Reference Points For Europe’s Fish Stocks

Transforming management of EU fisheries

Fisheries management in the European Union entered a new era in 2014 when the reformed Common Fisheries Policy (CFP) went into force. The CFP stipulates an end to overfishing in EU waters with the goal of restoring fish stocks to productive levels. To ensure effective and legally robust decision-making under the CFP, the framework for advice on fishing limits must reflect the newly agreed-upon requirements. This will benefit the marine environment and bolster the fishing sector’s economic viability.

Under the CFP, the European Commission requests scientific advice on fishing limits from the International Council for the Exploration of the Sea (ICES). Today, these requests are based on parameters established under the previous CFP. Those parameters were intended to serve as safety margins to ensure that reproduction of stocks was not impaired. The reformed CFP, however, stipulates a positive vision for the future, meaning that more ambitious parameters, or reference points, must be used to achieve the CFP’s objectives.

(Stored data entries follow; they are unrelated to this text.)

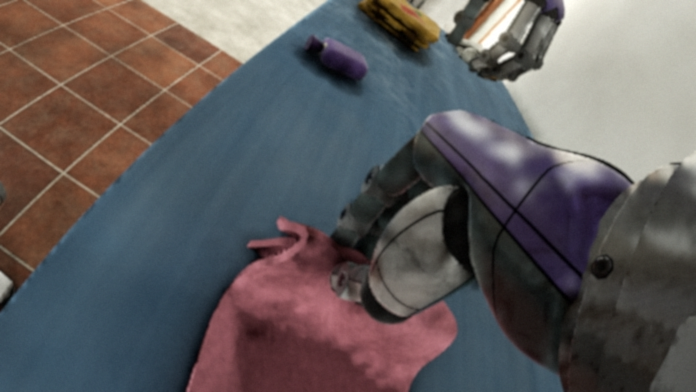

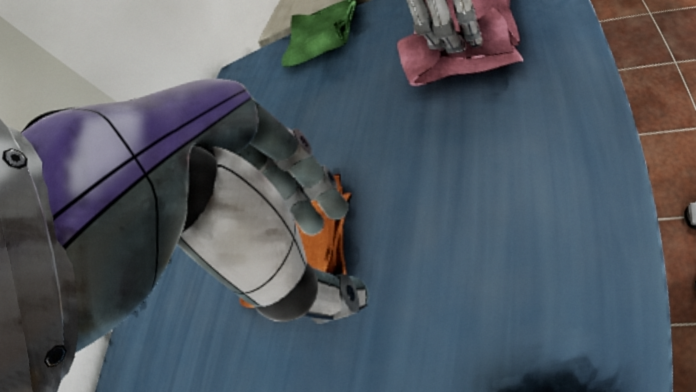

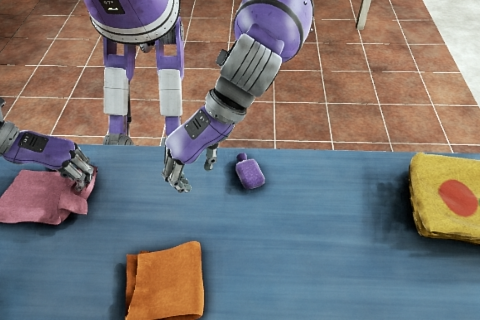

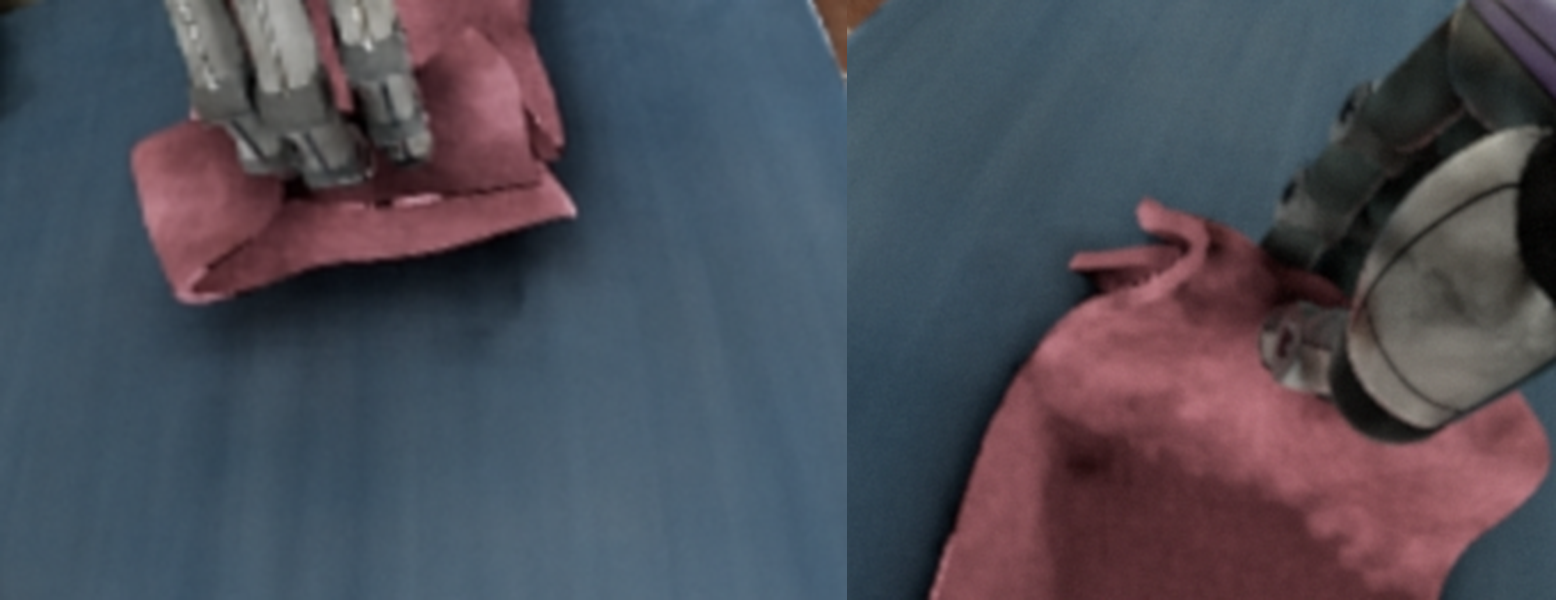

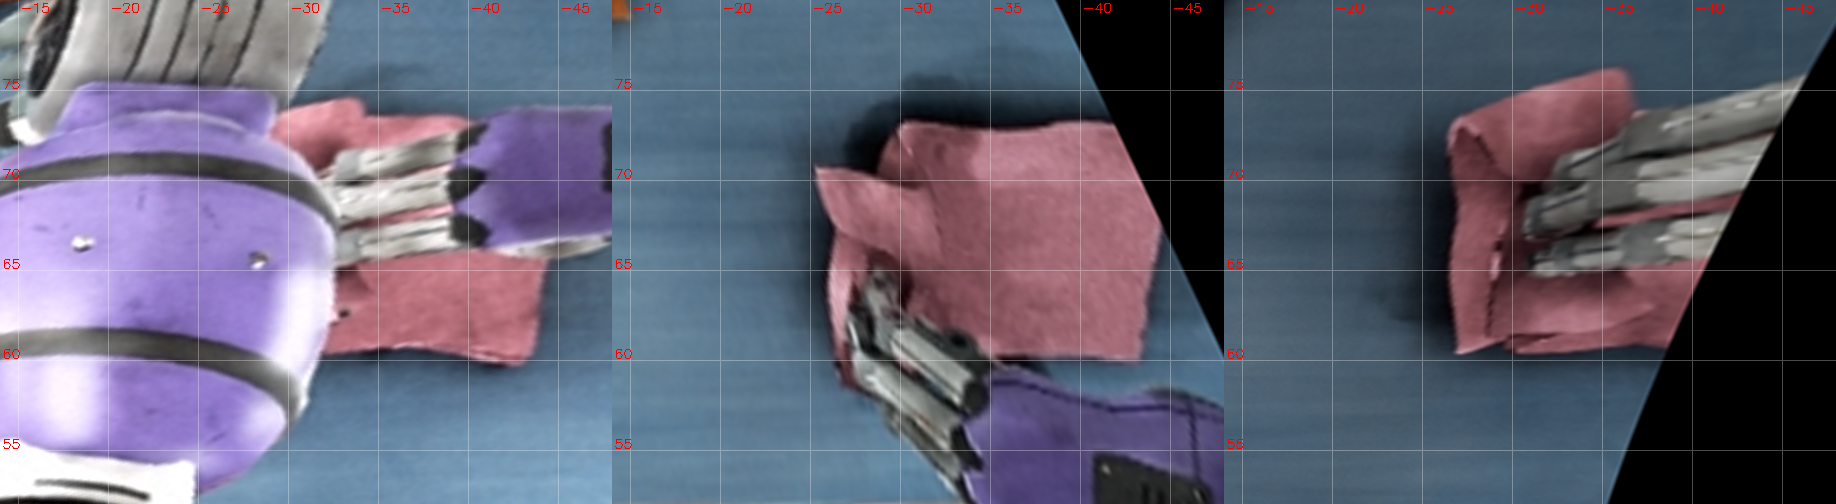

Biomass limit reference points define the danger zone for a stock, the point beyond which its reproduction is at higher risk, and therefore a state that should be avoided. The limit is almost always based exclusively on the stock’s biological characteristics. In the EU, the spawning stock biomass reference point, Blim, is identified as the stock size below which recruitment—the addition of young fish to the population—has a high likelihood of being “impaired.” If stock biomass falls below Blim, ICES advises action to restore biomass, such as further reduction or suspension of targeted fishing.

Trigger reference points are used to prompt pre-agreed management actions designed to allow stocks to recover—and to keep them from falling below the biomass limit reference points. In the EU, trigger reference points such as MSY (maximum sustainable yield) Btrigger have been used to set such precautionary margins. When spawning stock biomass is estimated to be above MSY Btrigger, the probability of impaired recruitment is expected to be low (less than 5 percent). If biomass falls below this level, managers should reduce fishing pressure and impose additional measures, such as time-space closures or gear modifications, to help boost the stock.

The reformed CFP requires more than avoiding impaired reproduction of fish stocks. It stipulates the aim of restoring and maintaining stock biomass above levels capable of producing BMSY. Maintaining fish stocks above BMSY levels has economic benefits, such as more stable catch limits and the need for relatively less fishing effort. Lower levels of fishing also generally result in fewer adverse environmental impacts.

The current ICES framework for advice does not adequately reflect the reformed CFP aim of restoring and maintaining stock biomass above BMSY levels.

Recommendations

  • The EU Commission should ask ICES to revise its framework for advice in line with the reformed CFP. This should include BMSY as a trigger reference point.
  • The EU Commission should request that ICES provide information on the state of fish stocks in relation to BMSY levels to allow evaluation of progress toward restoring stocks above these levels.
  • EU institutions should set fishing limits below the mortality level that can sustain maximum sustainable yield (FMSY), require additional action when biomass trigger reference points are passed, and stop directed fishing when a stock is below the Blim reference point.